Debtor financing can be broadly classified into the following categories:

Confidential: In this case, the business finances are not reported to your customers. They do not know about the deal that is going on between the lending company and your business and only make their outstanding payments to your company. Revealed: in this case, a notification is sent to your client clarifying that he has lent the debtors book and his clients make their pending payments to the financial company.

different terms

The typical timeline is 90 days. In addition, financial companies do not usually accept invoices that are more than 90 days old. If the customer doesn’t pay within 90 days, the financier typically appeals that bill, meaning the credit liability reverts to your business after 90 days.

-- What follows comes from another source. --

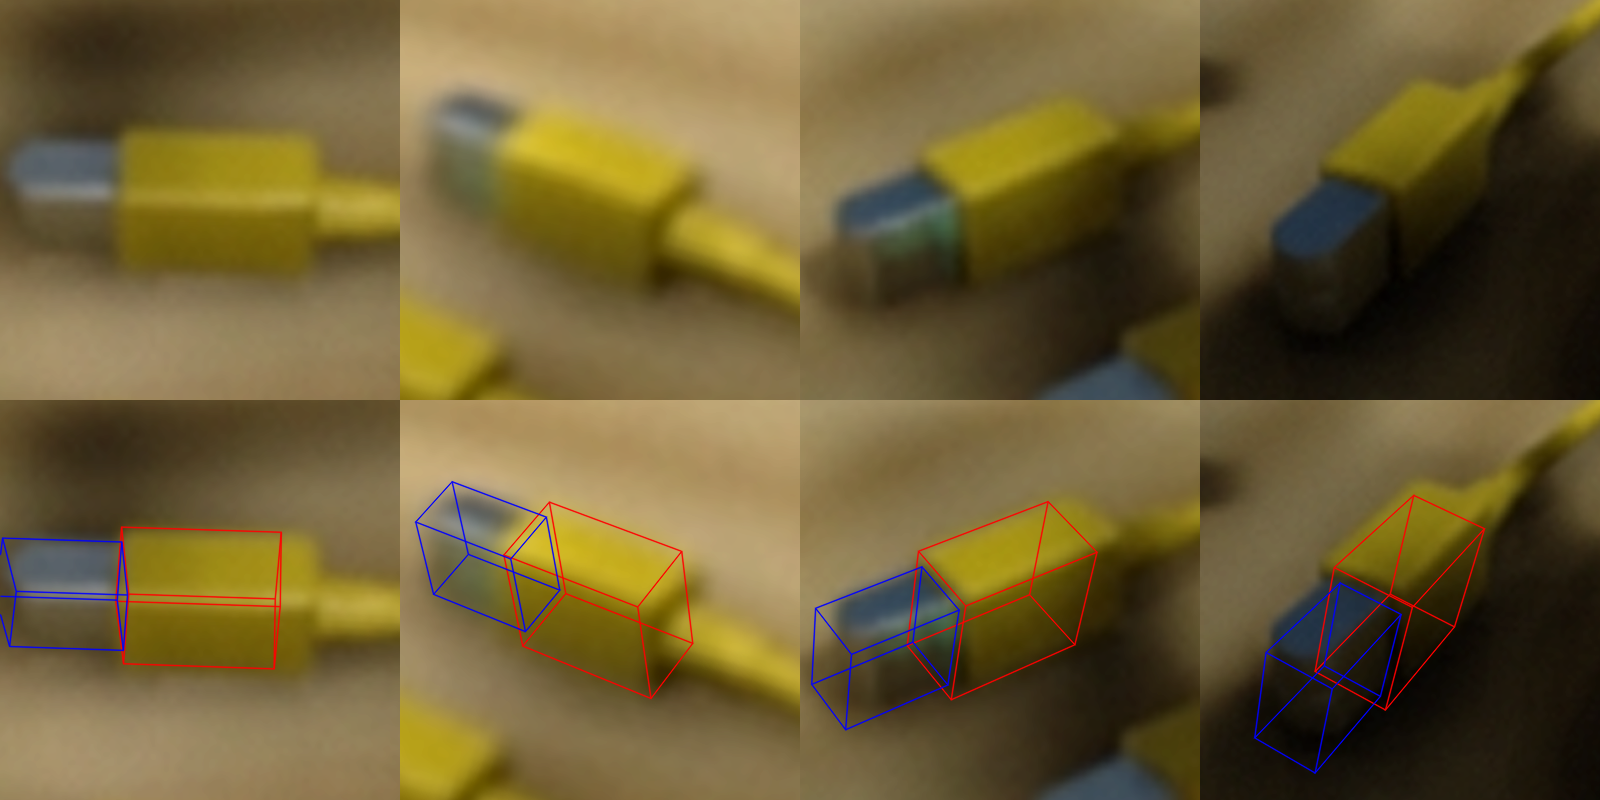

Non-recourse borrower financing is also sometimes available, in which the lender bears some of the credit risk or additional recourse periods (typically 120 days) are offered for realization of outstanding receivables. Although no real estate collateral is required, to use this type of financing, you may be required to provide collateral for certain specific assets and the personal guarantee of business directors, along with your debtors’ ledger.

Who can get it?

There are no specific sectors per se, but generally companies that sell goods or services to companies are more eligible and are mostly the ones that use these types of facilities. However, it is important that your business has a financially strong customer base, as debtor financing depends less on the creditworthiness of your own business and more on that of your customers. It’s also important that you have a strong, long-term relationship with your clients to be eligible for debtor financing.